La cosa ¿humana?

En este filme subyace una violencia machista solapada, que si bien no hace uso de símbolos visuales tradicionales, sí la eleva a niveles metafóricos.

En este filme “lo humano” no es símbolo de inclusión, sino de hombre como varón.

Foto: Fotograma de la película

Lo real maravilloso que Alejo Carpentier alaba y enfoca en el Reino de este mundo se ha convertido en una frase a la usanza en Cuba. Con este espíritu vemos desfilar varios personajes en La cosa humana, el más reciente filme del director Gerardo Chijona. Un ladrón (Enrique Molina como El Suave) que cita a Martí; un presidiario que escribe (Héctor Medina como Maikel Hernández). En la construcción de ambos personajes y la historia que cuenta la cinta no queda claro si la intención es enaltecer la función de la cultura a lo largo de estos años en Cuba o, más bien, burlarse de ella y de aquellos que la entienden como modo de vida.

Subyace en La cosa… una violencia machista solapada, que si bien no hace uso de símbolos visuales tradicionales, sí la eleva a niveles metafóricos. Tal es el caso de que dentro de la propia ficción se premie un cuento titulado el Palo nacional, donde la figura protagonista es un violador que dice acometer tal “práctica” en defensa de intereses patrios, pues las mujeres cubanas se están casando con extranjeros y eso afecta el problema de la natalidad en la nación.

Este tratamiento de una forma jocosa y que despierta risa en los públicos, tal cual si fuera un chiste más, contiene una mirada no solo machista, sino de respaldo a un sistema patriarcal, el cual hace rato es puesto en dudas y análisis por numerosos investigadoras e investigadores.www.icrt.cu_la-cosa-humana2

La cosa humana no pone tan fijamente su mirada en la acostumbrada objetualización de la mujer, no por marcado interés de que así sea, sino porque su cámara es una simple acompañante de una historia que le interesa ser contada desde los diálogos, en ocasiones pobres y abusivos de citas hasta el cansancio. Es en este plano narratológico donde se intenta desarrollar las tesis de dicho filme, el cual es contado por los hombres y para ellos.

Resulta contradictorio, incluso a nivel verbal, cómo se promueve un falocentrismo y adoración por el pene como símbolo de masculinidad, sin que esto se acompañe a nivel visual.
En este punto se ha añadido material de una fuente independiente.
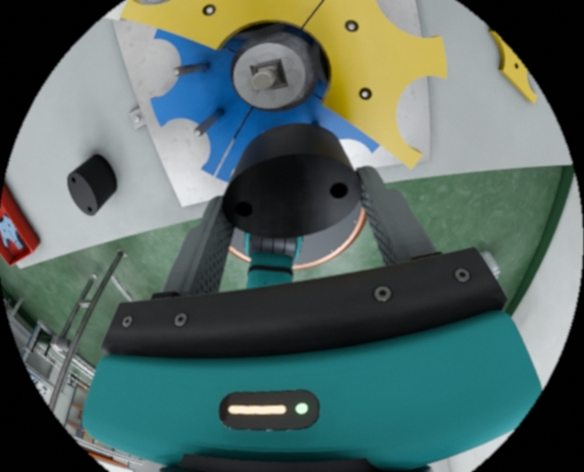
Puede percibirse como pacato o tal vez como ingenuo pensar que decir las cosas y no graficarlas tendrá un menor efecto, lo cierto es que hablar de la castración como elemento de tortura y que esta sea una de las motivaciones para crear literatura por uno de los personajes, es tan reproductor de estereotipos como mostrar y priorizar un pene delante de cámara.

Mujeres: poetizas locas, o informáticas con deseos de ser madres

El personaje interpretado por Miriel Cejas (Shatila) es concebido, originalmente, como una teniente, oficio vinculado al poder y, por ende, a la esfera pública, que no ha sido asociada con las mujeres. Sin embargo, aun así, cuando dicha oficial conoce al escritor Justo Morales (Vladimir Cruz), inmediatamente esta profesión deja de tener sentido en el relato fílmico, pues ella lo único que deseará es convertirse en su musa y, para ello, vestirá encajes rojos y zapatos de puntas, además de hacerle sufrir en aras de encontrar la inspiración. Esto solo perpetúa la idea occidental del sufrimiento en aras de alcanzar el éxito.

En ya la sempiterna “contraparte” tenemos a Yisi (Amarilis Nuñez), la esposa fiel que rompe la relación por la negativa de su pareja a no querer tener hijos y ella no poder realizar su sueño de maternidad, además de ser acusada de mantener la relación por un interés económico. Nada nuevo bajo el panorama audiovisual, que en bastantes ocasiones sigue mirando a la mujer como sinónimo de madre y nada más.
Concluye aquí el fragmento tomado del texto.